Environmental Protection: While the sensor is corrosion-resistant, avoid prolonged exposure to water or extreme conditions to extend its lifespan.
Avoid Damage: Do not bend or apply excessive force to the sensor's PCB.

Example Code for Arduino UNO

The following code demonstrates how to read the sensor's analog output using an Arduino UNO and display the moisture level in the Serial Monitor.

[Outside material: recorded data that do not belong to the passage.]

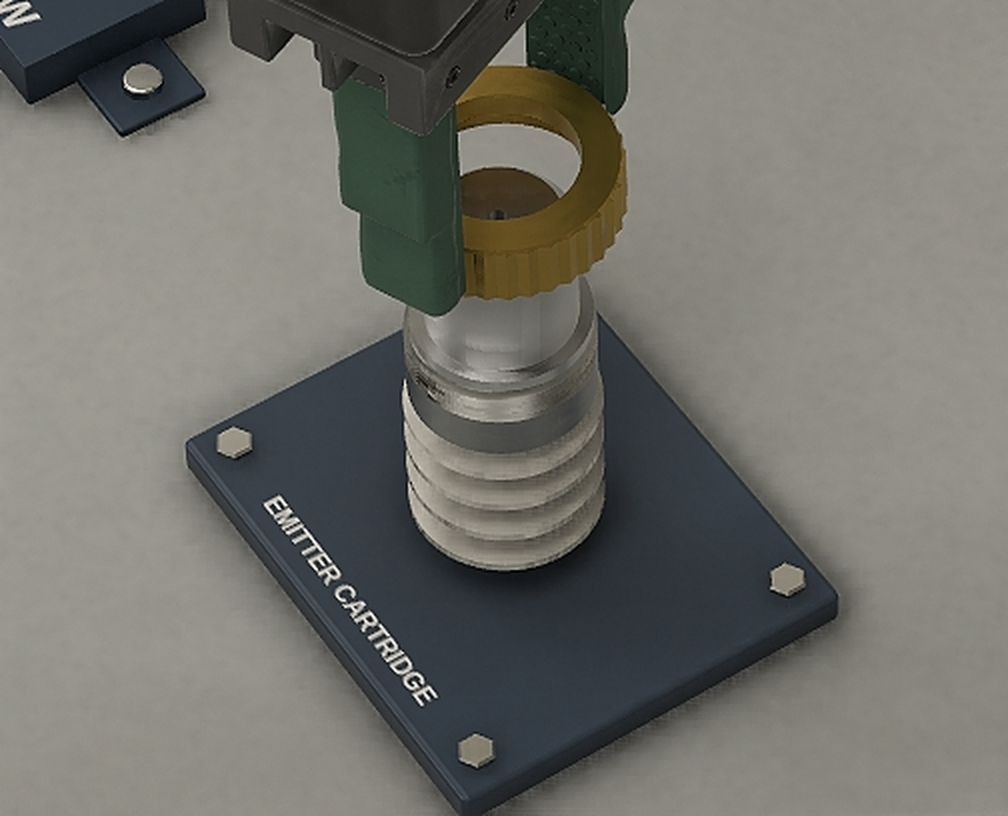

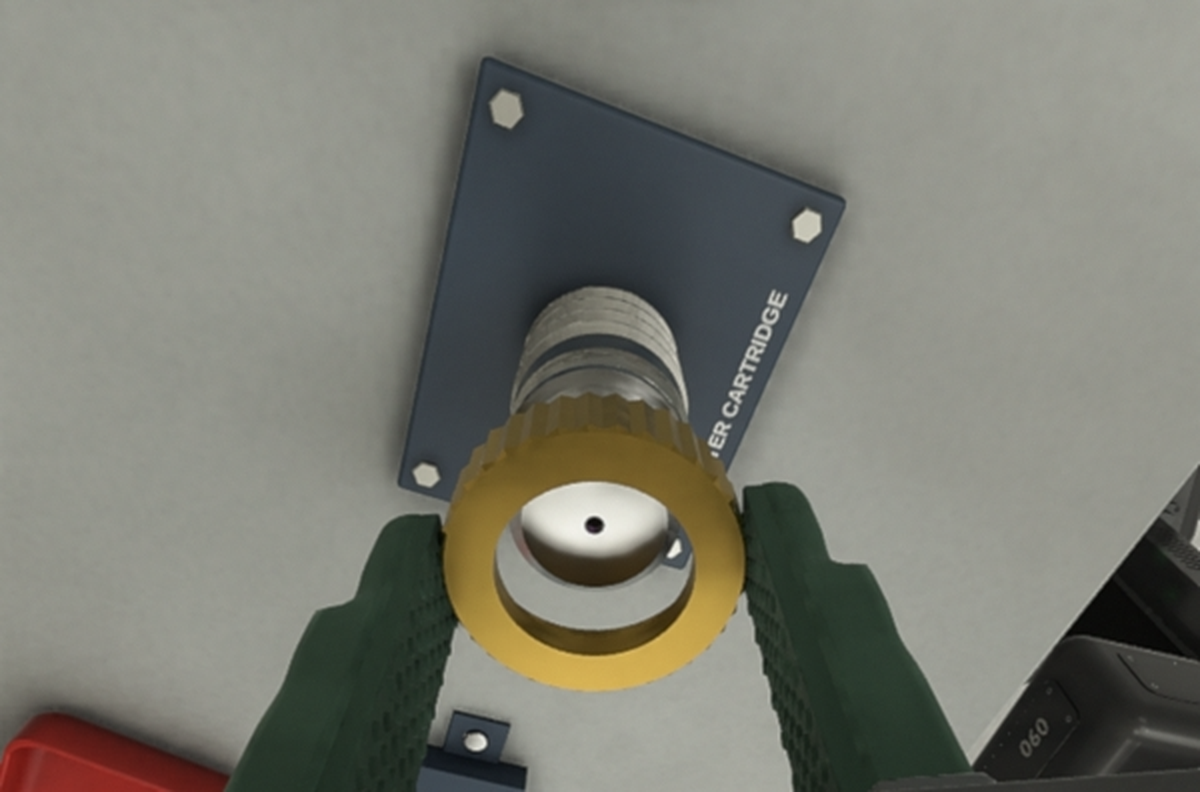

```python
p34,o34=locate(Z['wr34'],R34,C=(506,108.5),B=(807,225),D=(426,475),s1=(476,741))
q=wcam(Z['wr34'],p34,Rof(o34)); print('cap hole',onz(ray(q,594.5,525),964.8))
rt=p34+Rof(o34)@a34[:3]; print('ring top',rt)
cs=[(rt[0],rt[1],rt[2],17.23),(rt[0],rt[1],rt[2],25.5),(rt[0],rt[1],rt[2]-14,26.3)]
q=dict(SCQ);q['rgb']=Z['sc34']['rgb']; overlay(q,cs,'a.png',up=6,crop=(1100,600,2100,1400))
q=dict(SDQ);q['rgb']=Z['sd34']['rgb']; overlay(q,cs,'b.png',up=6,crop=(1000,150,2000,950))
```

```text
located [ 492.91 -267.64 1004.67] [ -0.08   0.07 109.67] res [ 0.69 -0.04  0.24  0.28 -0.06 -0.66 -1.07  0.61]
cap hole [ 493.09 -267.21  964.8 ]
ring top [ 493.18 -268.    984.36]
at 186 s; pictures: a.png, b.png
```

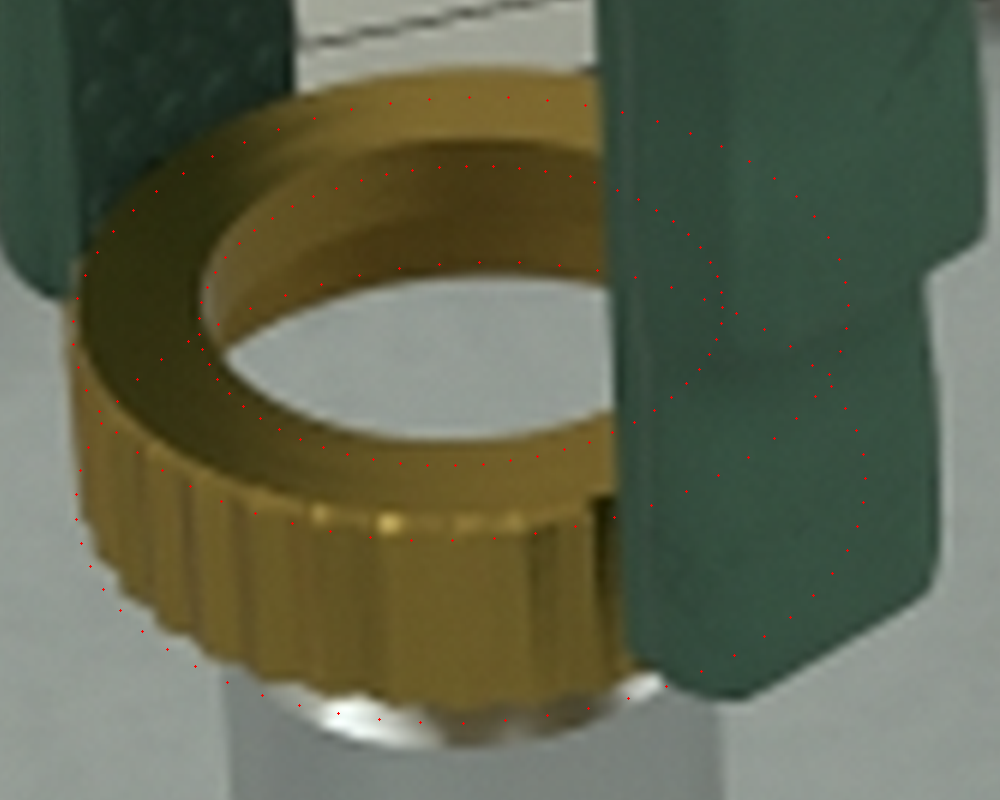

// Define the analog pin connected to the sensor
const int sensorPin = A0;

void setup() {
  // Initialize the Serial Monitor for debugging
  Serial.begin(9600);
}

void loop() {
  // Read the analog value from the sensor
  int sensorValue = analogRead(sensorPin);

  // Map the sensor value to a percentage (0% to 100%)
  // Adjust the min and max values based on calibration
  int moisturePercent = map(sensorValue, 1023, 300, 0, 100);

  // Print the moisture level to the Serial Monitor
  Serial.print("Soil Moisture: ");
  Serial.print(moisturePercent);
  Serial.println("%");

  // Wait for 1 second before the next reading
  delay(1000);
}

Troubleshooting and FAQs

Common Issues and Solutions

Inconsistent Readings:
- Cause: Unstable power supply or loose connections.
- Solution: Ensure all connections are secure and use a regulated power supply.
No Output or Incorrect Values:
- Cause: Incorrect wiring or damaged sensor.
- Solution: Double-check the wiring and ensure the sensor is not physically damaged.
Sensor Not Responding:
- Cause: Soil is too dry or sensor is not properly inserted.
- Solution: Ensure the sensor is fully inserted into the soil and check the soil condition.
Corrosion or Damage:
- Cause: Prolonged exposure to waterlogged soil or harsh conditions.
- Solution: Use the sensor in well-drained soil and avoid submerging it in water.

FAQs

Q1: Can this sensor be used with a Raspberry Pi?
Yes, the sensor can be used with a Raspberry Pi. However, since the Raspberry Pi does not have built-in analog input pins, you will need an external ADC (Analog-to-Digital Converter) module to read the sensor's output.

Q2: How do I calibrate the sensor?
To calibrate, measure the sensor's output voltage in completely dry soil and fully saturated soil. Use these values to map the sensor's output to a percentage or other meaningful scale.

Q3: Is the sensor waterproof?
The sensor is water-resistant but not fully waterproof. Avoid submerging it in water for extended periods to prevent damage.

Q4: Can this sensor measure moisture in other materials?
The sensor is optimized for soil but may work with other porous materials. Calibration is required for accurate results.